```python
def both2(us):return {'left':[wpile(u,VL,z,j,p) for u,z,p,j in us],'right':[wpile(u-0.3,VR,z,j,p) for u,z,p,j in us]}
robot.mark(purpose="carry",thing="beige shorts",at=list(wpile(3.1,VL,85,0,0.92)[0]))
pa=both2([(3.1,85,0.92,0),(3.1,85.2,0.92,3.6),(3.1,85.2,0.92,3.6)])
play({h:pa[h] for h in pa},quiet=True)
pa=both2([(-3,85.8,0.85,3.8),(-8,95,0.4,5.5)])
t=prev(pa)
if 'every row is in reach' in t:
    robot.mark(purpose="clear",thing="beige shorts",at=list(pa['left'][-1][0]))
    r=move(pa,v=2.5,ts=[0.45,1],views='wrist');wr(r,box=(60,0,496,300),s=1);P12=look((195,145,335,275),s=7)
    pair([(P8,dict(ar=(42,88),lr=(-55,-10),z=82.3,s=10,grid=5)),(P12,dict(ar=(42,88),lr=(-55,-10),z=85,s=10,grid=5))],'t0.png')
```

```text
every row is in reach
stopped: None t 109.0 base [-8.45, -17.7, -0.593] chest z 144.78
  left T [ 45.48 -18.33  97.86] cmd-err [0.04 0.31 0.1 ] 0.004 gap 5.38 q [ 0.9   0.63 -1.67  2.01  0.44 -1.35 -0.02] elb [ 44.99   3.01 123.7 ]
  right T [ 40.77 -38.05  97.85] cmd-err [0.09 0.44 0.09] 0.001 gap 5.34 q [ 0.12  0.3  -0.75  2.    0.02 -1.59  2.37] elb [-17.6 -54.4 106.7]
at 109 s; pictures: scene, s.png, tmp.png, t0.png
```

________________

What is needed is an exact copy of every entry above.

```python
def both2(us):return {'left':[wpile(u,VL,z,j,p) for u,z,p,j in us],'right':[wpile(u-0.3,VR,z,j,p) for u,z,p,j in us]}
robot.mark(purpose="carry",thing="beige shorts",at=list(wpile(3.1,VL,85,0,0.92)[0]))
pa=both2([(3.1,85,0.92,0),(3.1,85.2,0.92,3.6),(3.1,85.2,0.92,3.6)])
play({h:pa[h] for h in pa},quiet=True)
pa=both2([(-3,85.8,0.85,3.8),(-8,95,0.4,5.5)])
t=prev(pa)
if 'every row is in reach' in t:
    robot.mark(purpose="clear",thing="beige shorts",at=list(pa['left'][-1][0]))
    r=move(pa,v=2.5,ts=[0.45,1],views='wrist');wr(r,box=(60,0,496,300),s=1);P12=look((195,145,335,275),s=7)
    pair([(P8,dict(ar=(42,88),lr=(-55,-10),z=82.3,s=10,grid=5)),(P12,dict(ar=(42,88),lr=(-55,-10),z=85,s=10,grid=5))],'t0.png')
```

```text
every row is in reach
stopped: None t 109.0 base [-8.45, -17.7, -0.593] chest z 144.78
  left T [ 45.48 -18.33  97.86] cmd-err [0.04 0.31 0.1 ] 0.004 gap 5.38 q [ 0.9   0.63 -1.67  2.01  0.44 -1.35 -0.02] elb [ 44.99   3.01 123.7 ]
  right T [ 40.77 -38.05  97.85] cmd-err [0.09 0.44 0.09] 0.001 gap 5.34 q [ 0.12  0.3  -0.75  2.    0.02 -1.59  2.37] elb [-17.6 -54.4 106.7]
at 109 s; pictures: scene, s.png, tmp.png, t0.png
```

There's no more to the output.